A troubled young man goes on tour with a renowned lobotomist in Rick Alverson’s wintry new work The Mountain, showing in competition at the 75th edition of the Venice International Film Festival.
Andy (Tye Sheridan) lives with his father (Udo Kier) and works at the ice rink where his father teaches figure skating. He dreams of hermaphrodites and porn closets. “Can I tell you about my dream?” he asks his father. “You’ve already started,” is the bland response. But father dies and mother is absent, hauled off to a lunatic asylum. When Dr. Wallace Fiennes (Jeff Goldblum) turns up at the yard sale Andy puts on to sell his father’s stuff – he buys Andy’s father’s pipe – Andy decides to go along with him on his tour of regional hospitals.

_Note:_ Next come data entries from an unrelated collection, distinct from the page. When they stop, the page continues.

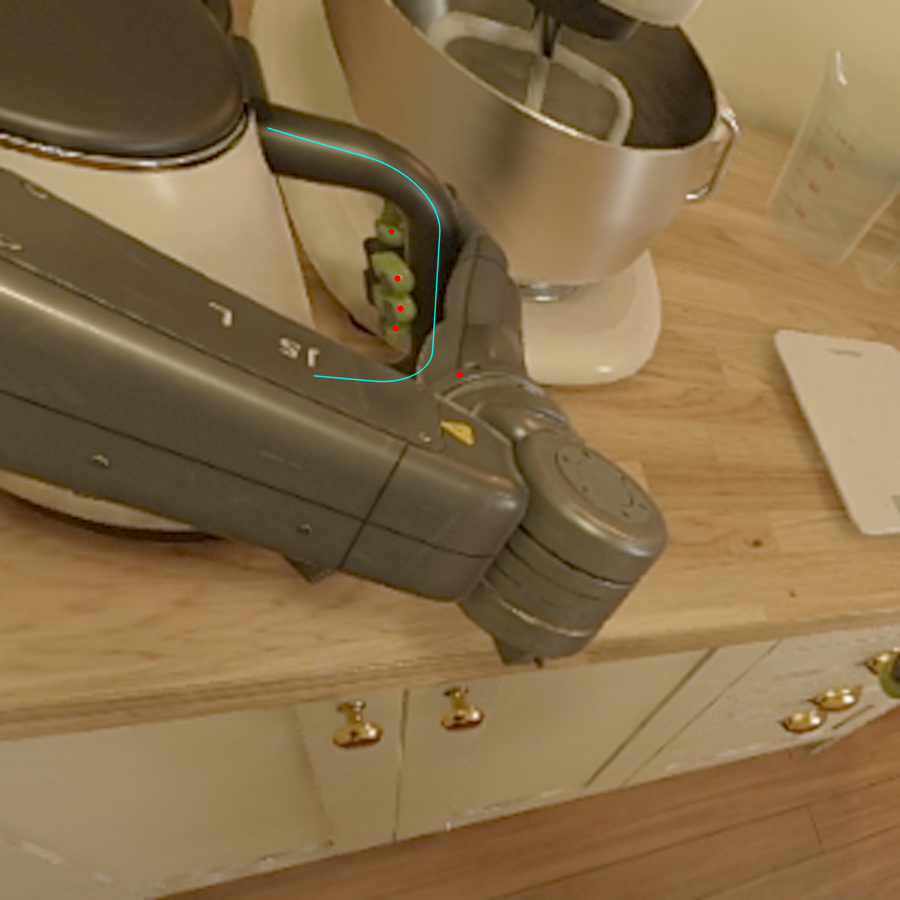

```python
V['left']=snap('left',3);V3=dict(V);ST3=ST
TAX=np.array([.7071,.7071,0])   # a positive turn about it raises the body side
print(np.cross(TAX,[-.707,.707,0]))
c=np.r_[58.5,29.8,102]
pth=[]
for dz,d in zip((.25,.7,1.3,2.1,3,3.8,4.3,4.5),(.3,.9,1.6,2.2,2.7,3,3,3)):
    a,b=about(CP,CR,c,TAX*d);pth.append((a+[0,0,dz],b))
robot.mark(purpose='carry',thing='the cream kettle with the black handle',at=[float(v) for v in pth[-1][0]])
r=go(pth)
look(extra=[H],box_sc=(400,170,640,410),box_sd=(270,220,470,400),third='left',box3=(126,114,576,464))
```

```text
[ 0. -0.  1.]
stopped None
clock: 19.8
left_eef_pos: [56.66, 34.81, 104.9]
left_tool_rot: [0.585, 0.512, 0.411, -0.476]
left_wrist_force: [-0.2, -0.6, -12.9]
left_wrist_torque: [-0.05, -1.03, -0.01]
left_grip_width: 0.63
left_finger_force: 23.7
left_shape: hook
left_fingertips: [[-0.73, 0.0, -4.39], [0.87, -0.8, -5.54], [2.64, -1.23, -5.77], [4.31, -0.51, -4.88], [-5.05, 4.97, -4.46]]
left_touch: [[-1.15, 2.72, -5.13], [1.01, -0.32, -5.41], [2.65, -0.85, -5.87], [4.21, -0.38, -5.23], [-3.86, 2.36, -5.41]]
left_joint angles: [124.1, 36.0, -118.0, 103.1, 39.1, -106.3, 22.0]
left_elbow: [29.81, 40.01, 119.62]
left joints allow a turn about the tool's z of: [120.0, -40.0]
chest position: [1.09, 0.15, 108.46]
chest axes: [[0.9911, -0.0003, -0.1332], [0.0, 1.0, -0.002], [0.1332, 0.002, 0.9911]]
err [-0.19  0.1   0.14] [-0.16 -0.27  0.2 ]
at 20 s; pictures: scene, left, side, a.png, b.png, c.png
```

Here, Andy begins to work as a driver and photographer, taking before and after portraits of the patients. “Can you smile?” he asks one of them. The answer that The Mountain gives is definitely a “no”. When the doctor and Andy come across local French charismatic leader Jack (Denis Lavant, in a rare English language role), there’s an immediate connection between Andy and Sarah (Hannah Gross), Jack’s mentally ill daughter.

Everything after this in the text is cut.